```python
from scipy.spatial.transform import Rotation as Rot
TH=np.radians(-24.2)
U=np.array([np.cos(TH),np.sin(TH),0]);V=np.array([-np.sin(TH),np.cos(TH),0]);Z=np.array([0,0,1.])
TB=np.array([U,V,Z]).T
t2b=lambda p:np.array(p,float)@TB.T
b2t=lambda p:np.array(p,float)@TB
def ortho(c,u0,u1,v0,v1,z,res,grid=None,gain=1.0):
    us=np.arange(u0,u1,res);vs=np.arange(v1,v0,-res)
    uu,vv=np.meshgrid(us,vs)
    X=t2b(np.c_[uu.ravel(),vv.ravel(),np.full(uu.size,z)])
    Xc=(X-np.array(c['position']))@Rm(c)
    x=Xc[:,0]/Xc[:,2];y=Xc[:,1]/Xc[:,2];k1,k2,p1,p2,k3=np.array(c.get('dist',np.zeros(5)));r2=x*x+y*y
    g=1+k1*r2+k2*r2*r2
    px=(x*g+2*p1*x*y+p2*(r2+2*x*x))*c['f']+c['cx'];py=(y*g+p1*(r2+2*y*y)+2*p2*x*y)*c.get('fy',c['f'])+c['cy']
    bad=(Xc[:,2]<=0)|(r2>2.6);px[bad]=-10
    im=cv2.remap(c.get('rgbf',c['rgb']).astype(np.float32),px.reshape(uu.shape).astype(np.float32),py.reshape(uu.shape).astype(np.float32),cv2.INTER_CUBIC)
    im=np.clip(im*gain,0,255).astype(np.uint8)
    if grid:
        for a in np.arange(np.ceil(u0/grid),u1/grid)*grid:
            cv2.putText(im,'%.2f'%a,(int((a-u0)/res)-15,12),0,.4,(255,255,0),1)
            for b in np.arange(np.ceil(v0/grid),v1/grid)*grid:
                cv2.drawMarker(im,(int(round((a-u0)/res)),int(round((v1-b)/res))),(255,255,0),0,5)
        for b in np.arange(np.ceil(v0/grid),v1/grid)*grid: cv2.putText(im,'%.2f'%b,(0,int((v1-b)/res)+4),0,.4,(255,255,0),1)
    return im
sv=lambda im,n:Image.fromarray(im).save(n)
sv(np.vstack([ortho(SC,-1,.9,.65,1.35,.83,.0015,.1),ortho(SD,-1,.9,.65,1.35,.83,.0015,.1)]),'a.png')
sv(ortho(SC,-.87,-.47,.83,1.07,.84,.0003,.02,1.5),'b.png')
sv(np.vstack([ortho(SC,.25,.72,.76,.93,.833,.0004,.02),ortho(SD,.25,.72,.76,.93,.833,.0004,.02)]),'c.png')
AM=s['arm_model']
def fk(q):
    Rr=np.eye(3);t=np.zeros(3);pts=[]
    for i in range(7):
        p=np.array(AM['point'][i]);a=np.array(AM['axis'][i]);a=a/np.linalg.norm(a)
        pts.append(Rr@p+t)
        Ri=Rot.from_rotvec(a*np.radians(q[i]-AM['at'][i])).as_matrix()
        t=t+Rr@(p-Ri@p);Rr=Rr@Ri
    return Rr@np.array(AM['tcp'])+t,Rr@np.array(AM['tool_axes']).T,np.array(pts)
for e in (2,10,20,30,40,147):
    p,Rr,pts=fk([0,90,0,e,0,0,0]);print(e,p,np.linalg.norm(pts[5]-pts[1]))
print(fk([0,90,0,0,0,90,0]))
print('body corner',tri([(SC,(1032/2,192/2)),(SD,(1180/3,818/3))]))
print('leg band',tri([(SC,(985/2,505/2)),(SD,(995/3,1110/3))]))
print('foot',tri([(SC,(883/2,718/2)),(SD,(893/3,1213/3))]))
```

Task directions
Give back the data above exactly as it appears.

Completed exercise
```python
from scipy.spatial.transform import Rotation as Rot
TH=np.radians(-24.2)
U=np.array([np.cos(TH),np.sin(TH),0]);V=np.array([-np.sin(TH),np.cos(TH),0]);Z=np.array([0,0,1.])
TB=np.array([U,V,Z]).T
t2b=lambda p:np.array(p,float)@TB.T
b2t=lambda p:np.array(p,float)@TB
def ortho(c,u0,u1,v0,v1,z,res,grid=None,gain=1.0):
    us=np.arange(u0,u1,res);vs=np.arange(v1,v0,-res)
    uu,vv=np.meshgrid(us,vs)
    X=t2b(np.c_[uu.ravel(),vv.ravel(),np.full(uu.size,z)])
    Xc=(X-np.array(c['position']))@Rm(c)
    x=Xc[:,0]/Xc[:,2];y=Xc[:,1]/Xc[:,2];k1,k2,p1,p2,k3=np.array(c.get('dist',np.zeros(5)));r2=x*x+y*y
    g=1+k1*r2+k2*r2*r2
    px=(x*g+2*p1*x*y+p2*(r2+2*x*x))*c['f']+c['cx'];py=(y*g+p1*(r2+2*y*y)+2*p2*x*y)*c.get('fy',c['f'])+c['cy']
    bad=(Xc[:,2]<=0)|(r2>2.6);px[bad]=-10
    im=cv2.remap(c.get('rgbf',c['rgb']).astype(np.float32),px.reshape(uu.shape).astype(np.float32),py.reshape(uu.shape).astype(np.float32),cv2.INTER_CUBIC)
    im=np.clip(im*gain,0,255).astype(np.uint8)
    if grid:
        for a in np.arange(np.ceil(u0/grid),u1/grid)*grid:
            cv2.putText(im,'%.2f'%a,(int((a-u0)/res)-15,12),0,.4,(255,255,0),1)
            for b in np.arange(np.ceil(v0/grid),v1/grid)*grid:
                cv2.drawMarker(im,(int(round((a-u0)/res)),int(round((v1-b)/res))),(255,255,0),0,5)
        for b in np.arange(np.ceil(v0/grid),v1/grid)*grid: cv2.putText(im,'%.2f'%b,(0,int((v1-b)/res)+4),0,.4,(255,255,0),1)
    return im
sv=lambda im,n:Image.fromarray(im).save(n)
sv(np.vstack([ortho(SC,-1,.9,.65,1.35,.83,.0015,.1),ortho(SD,-1,.9,.65,1.35,.83,.0015,.1)]),'a.png')
sv(ortho(SC,-.87,-.47,.83,1.07,.84,.0003,.02,1.5),'b.png')
sv(np.vstack([ortho(SC,.25,.72,.76,.93,.833,.0004,.02),ortho(SD,.25,.72,.76,.93,.833,.0004,.02)]),'c.png')
AM=s['arm_model']
def fk(q):
    Rr=np.eye(3);t=np.zeros(3);pts=[]
    for i in range(7):
        p=np.array(AM['point'][i]);a=np.array(AM['axis'][i]);a=a/np.linalg.norm(a)
        pts.append(Rr@p+t)
        Ri=Rot.from_rotvec(a*np.radians(q[i]-AM['at'][i])).as_matrix()
        t=t+Rr@(p-Ri@p);Rr=Rr@Ri
    return Rr@np.array(AM['tcp'])+t,Rr@np.array(AM['tool_axes']).T,np.array(pts)
for e in (2,10,20,30,40,147):
    p,Rr,pts=fk([0,90,0,e,0,0,0]);print(e,p,np.linalg.norm(pts[5]-pts[1]))
print(fk([0,90,0,0,0,90,0]))
print('body corner',tri([(SC,(1032/2,192/2)),(SD,(1180/3,818/3))]))
print('leg band',tri([(SC,(985/2,505/2)),(SD,(995/3,1110/3))]))
print('foot',tri([(SC,(883/2,718/2)),(SD,(893/3,1213/3))]))
```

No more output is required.